看着那两个自己亲手做的人偶,沈馨玉又捂住了自己的胸口:“皇上……”
皇六子去世之后,沈馨玉就常常觉得心慌胸闷心口不舒服,还因为这个睡不好觉,这是所有人都知道的,一开始太医都说这是因为思虑过重伤心过度,前些日子又被查出来是因为中毒,现在么……所有人的目光都放在了那个胸口被扎了一针的女娃娃身上。
周昭根本就没听到沈馨玉的话,只是盯着那两个娃娃看,只觉得韩汗毛倒竖,下意识的倒退了一步,然后才颤抖着问道:“这娃娃身上的生辰八字……”
那老太监根本就不敢把周昭的生辰八字说出来,只是将两个娃娃捧到了周昭眼前,让周昭得以看清这两个娃娃。
周昭看到那个男娃娃被扎针的地方,顿时就想起了来之前自己突然的疼痛——他痛的位置,竟然跟这个娃娃扎针的地方一模一样!
该不会他们来的时候,这珍贵妃就在对“他”动手,然后情急之下随便往床下一塞吧?
他和皇后都是不用向珍贵妃行礼的,于是珍贵妃就以为别人都看不到?
周昭又看向那个女娃娃,沈馨玉是皇后,要过千秋,因而沈馨玉的生辰八字他一直都没忘记,眼前这个可不就是?
珍贵妃这是要他们死啊!太子已经没救了,他们再死了,这宫里不就珍贵妃最大了?
周昭越想越觉得毛骨悚然,看着珍贵妃的目光也愈发的冷厉,一副恨不得要吃了珍贵妃的样子。
珍贵妃在看到那两个人偶之后就已经满脸苍白,她刚打算用魇镇之术将皇后彻底打趴下,没想到就在自己的床下搜出了这东西……到底是谁?

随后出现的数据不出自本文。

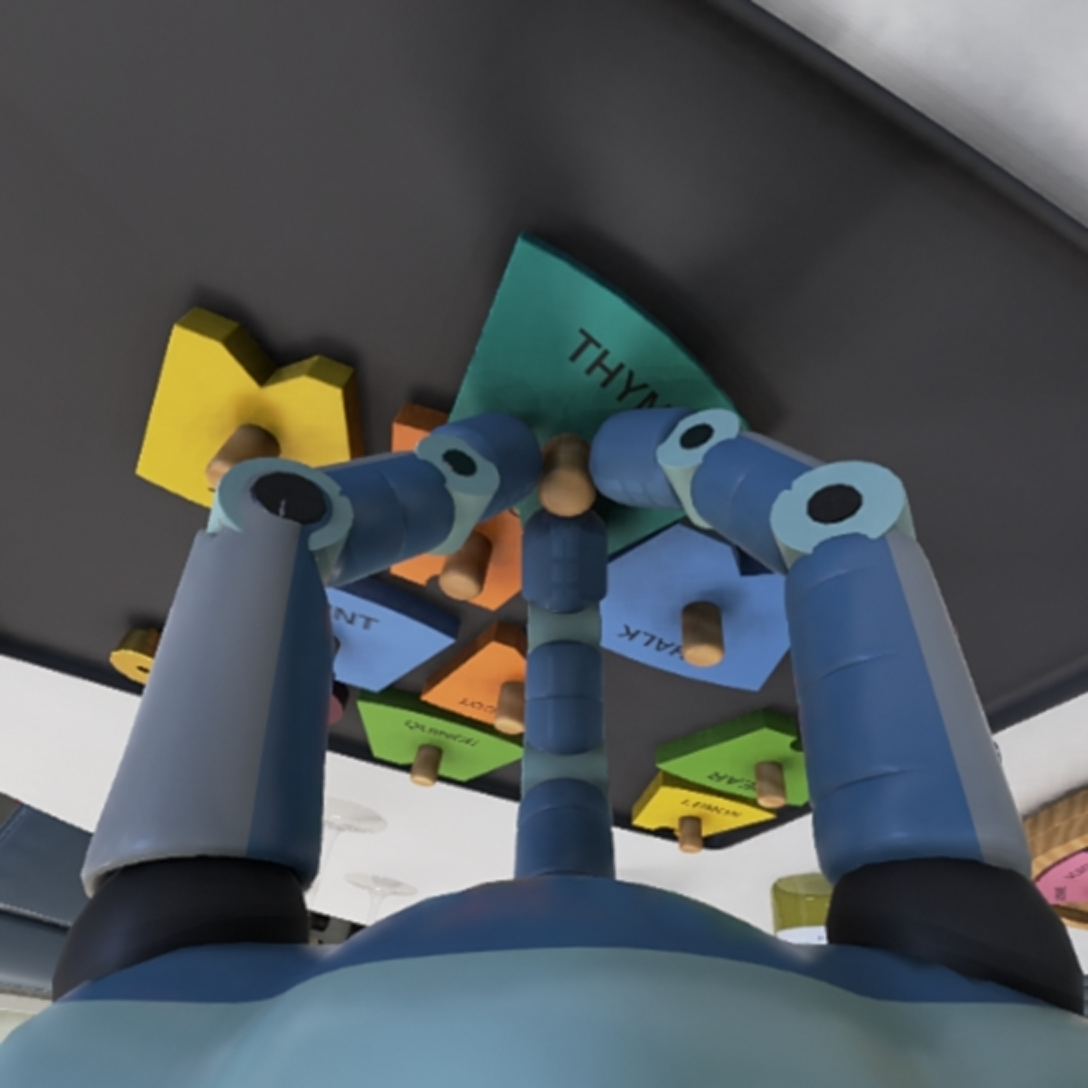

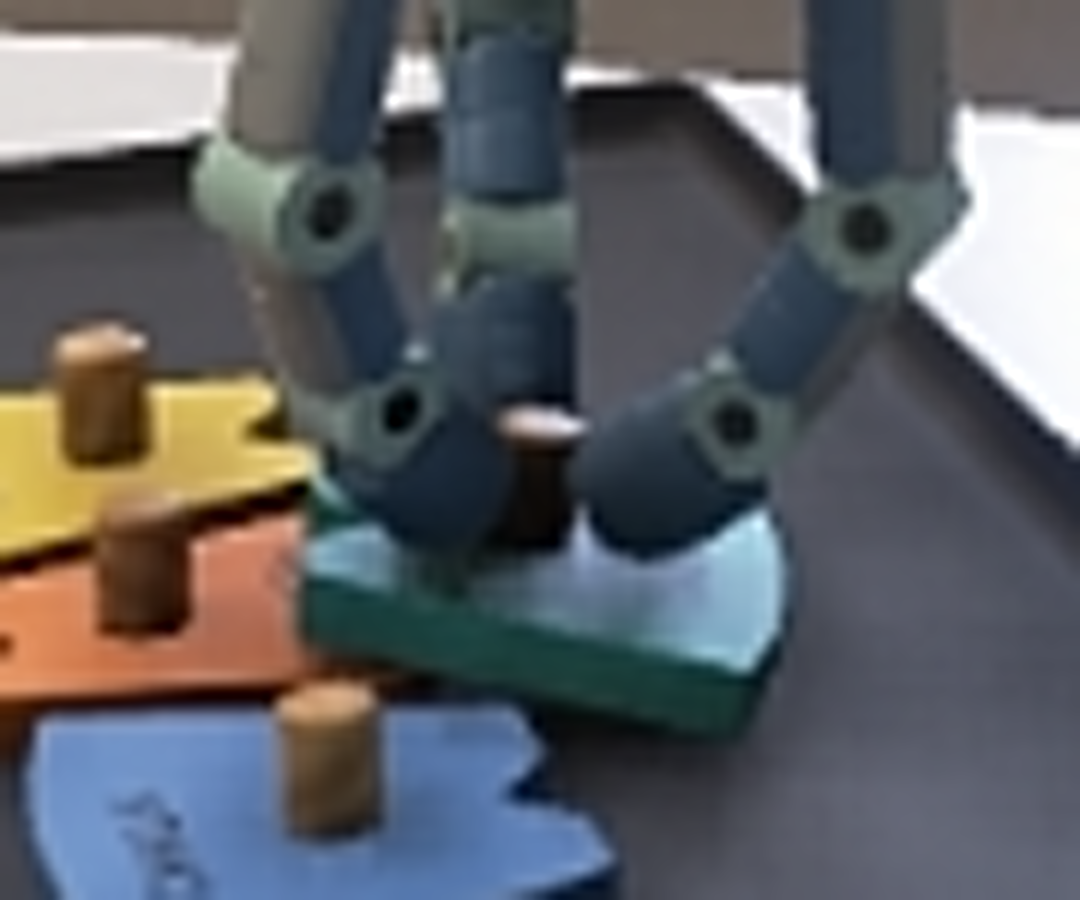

珍贵妃仔细回忆,都怀疑上几个心腹了,却又一一否决,她的那些心腹都是跟她一荣俱荣一损俱损的,绝不可能害她:“皇上,臣妾冤枉!臣妾什么都没做啊,一定是有人栽赃陷害!”
“你在这偏殿里闭门思过不能出门,闲杂人等根本进不来,又日日有人给你打扫,谁能陷害你?”周昭的两只眼睛都红了。
“皇后娘娘刚才怎么会突然朝我跪下?是不是就是为了指出我床底下的东西?”珍贵妃直接看向了皇后。她是一个很清醒的人,这会儿自然也就第一时间抓住了疑点。

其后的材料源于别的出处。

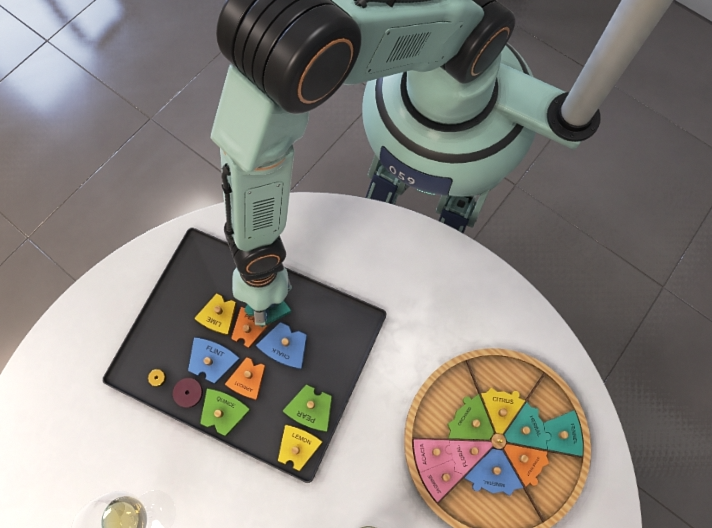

沈馨玉一直是一副害怕的样子,她听到珍贵妃的话都险些反应不过来,顿了顿之后才看向周昭:“皇上,臣妾……臣妾……”沈馨玉用了吸了几口气,才总算缓过来:“臣妾离珍贵妃的床远着呢,哪有本事把东西放在珍贵妃床下?提前放的就更不可能了,珍贵妃的房间里被擦得纤尘不染,还能发现不了两个娃娃?而且谁能帮臣妾在珍贵妃的眼皮子底下做这种事?”
周昭也是相信沈馨玉的,刚才沈馨玉的一举一动他都看在眼里,沈馨玉根本不可能去陷害珍贵妃,至于以前……
沈馨玉能在珍贵妃的宫里让丫环往泥里埋个娃娃往角落里塞个娃娃他信,往珍贵妃的床底下放娃娃……这绝无可能!
周昭这么认为了,也就对珍贵妃更加厌恶气恼,几乎恨不得将珍贵妃掐死当场。
珍贵妃跪在地上,绞尽脑汁地想要解决这件事,而周昭已经开始琢磨要怎么弄死珍贵妃的时候,外面突然有人来报:“皇上,奴婢在长春宫找到魇镇之物了!”
周昭脸色顿时变得极为难看,当下问道:“什么魇镇之物?在哪里发现的?”
那来回话的也是个太监,还是周昭的心腹,他面对周昭,一五一十地就把情况汇报了:“陛下,奴婢搜查了一遍长春宫,最后在长春宫后面的一颗小槐树下找到了这魇镇之物。”
那太监捧着的依然是个扎了针的娃娃,上面也有他的生辰八字……
“皇上您让人去搜查长春宫了?”沈馨玉不敢置信地看着周昭,然后捂着心口咬牙道:“皇上您觉得臣妾会魇镇您?臣妾就算恨极了别人要用这种手段,要害的肯定也是秦珍儿这贱|人!”秦珍儿就是珍贵妃的本名。
周昭刚才确实有那么一瞬间,觉得沈馨玉和珍贵妃都害了自己,但现在再一想,就有所怀疑了,珍贵妃这儿的人偶是放在床底下的,沈馨玉那里的人偶却是埋在花园里,哪个更可信一目了然。